The response from store employees, community members and organizations cemented the idea for the spring work.

The eight students who worked Friday were really excited to get started, Rodney Spiller, forestry and agricultural instructor, said. One student, Austin Koehling, was interested and the others joined in, he added.

Clearing the site for the veterans is important, Koehling said.

There are veterans from the American Revolution buried there along with others, Spiller said.


But, it is also a big part of our history around here. One stone revealed a local man died because he was hit by lightening, he said.

It was a complete surprise, Greg Patterson, Walmart manager, said of the students effort. This was not in the plan till Thursday when Patterson got a call that they would be there Friday morning.

Since Walmart employees proposed to cleanup and adopt the cemetery last fall, the project has really been adopted by the community. It is not Walmart, Patterson said.

Walmart employees worked Saturday to clear some of the brush cut by the forestry students. They plan to work again next Saturday and the forestry students are expected back this week to chip the trees, Patterson said.

The store has a program called Volunteerism Always Pays and for each employee who volunteers their time, Walmart gives $250 in their name to the organization for which they volunteer. This time it will go to the American Legion to help with any needs and expenses for the cemetery work, he said.

Representatives from several businesses, Hammond Lumber, Wiles Remembrance Centers, E.L. Vining & Son, along with Charlie Bennett from the American Legion and Town Manager Richard Davis, Glenn Kapiloff and Spiller from Foster Tech and Patterson met Thursday at the cemetery to discuss plans.


Everyone stepped forward to offer to give of their time, expertise and materials, Patterson said.

Hammond will help with a new fence and Wiles is putting in a bench.
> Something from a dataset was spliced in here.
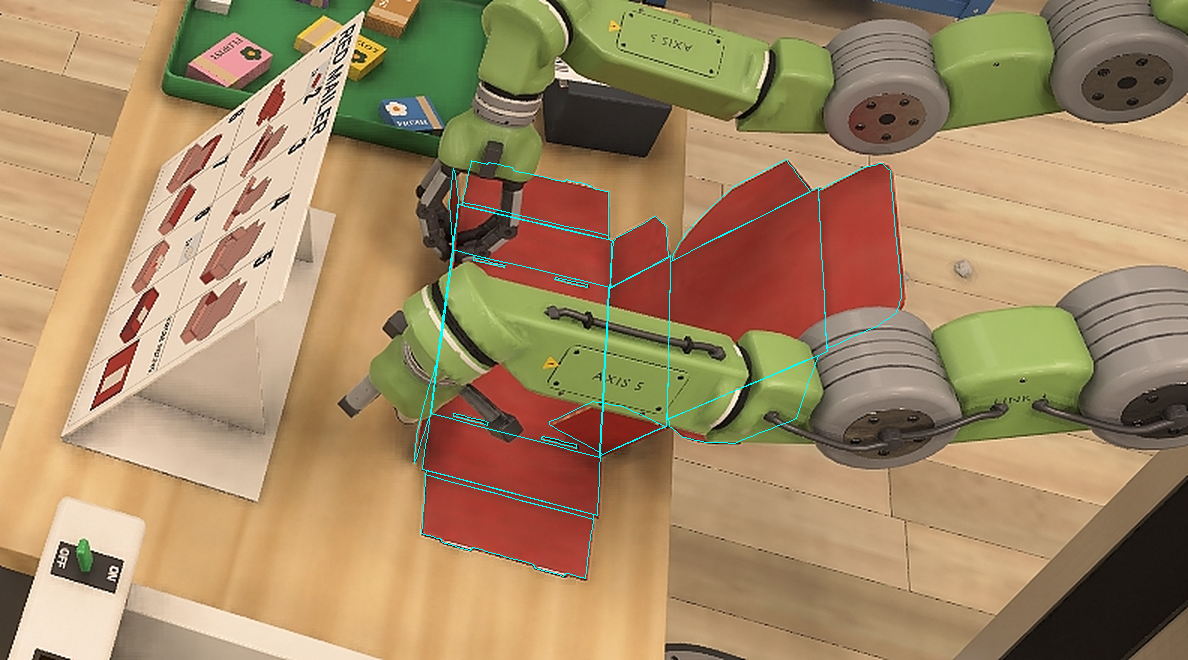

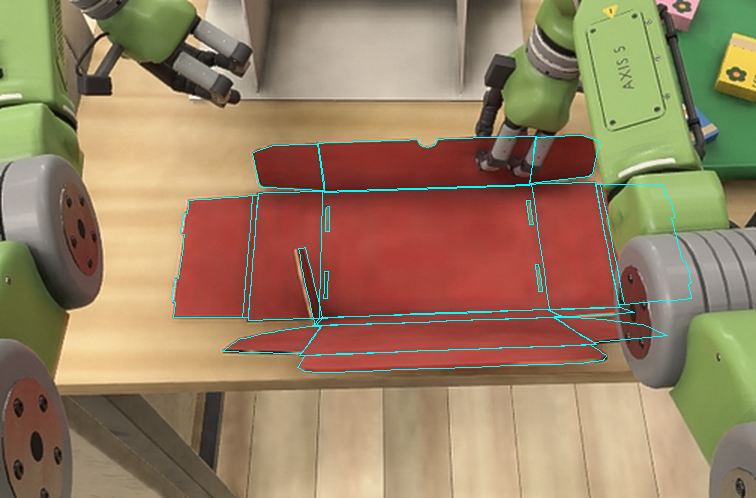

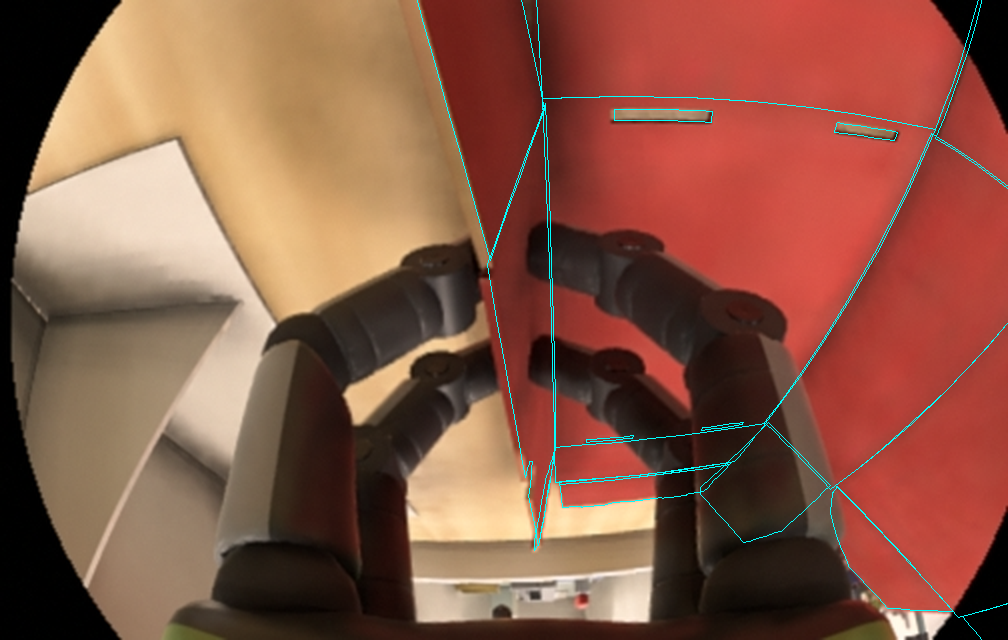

Pro Service owner Leon Heckbert has offered to purchase a new flagpole, he said.

The students trimmed and cut trees around the rock border of the cemetery opening it up to sunlight.

Some poplars, with a life-span of about 50 years, were taken down. They are hitting their peak and will just deteriorate from here. This will allow other trees more sunlight and nutrition, Spiller said.

Students in the program worked earlier this week at the Whittier Road riverbank erosion site and they have also done some community service work at Hippach Field this year.

The students are also busy preparing for the annual Woodsmen’s Day competition planned for May 21 and 22 in Dixfield, he said.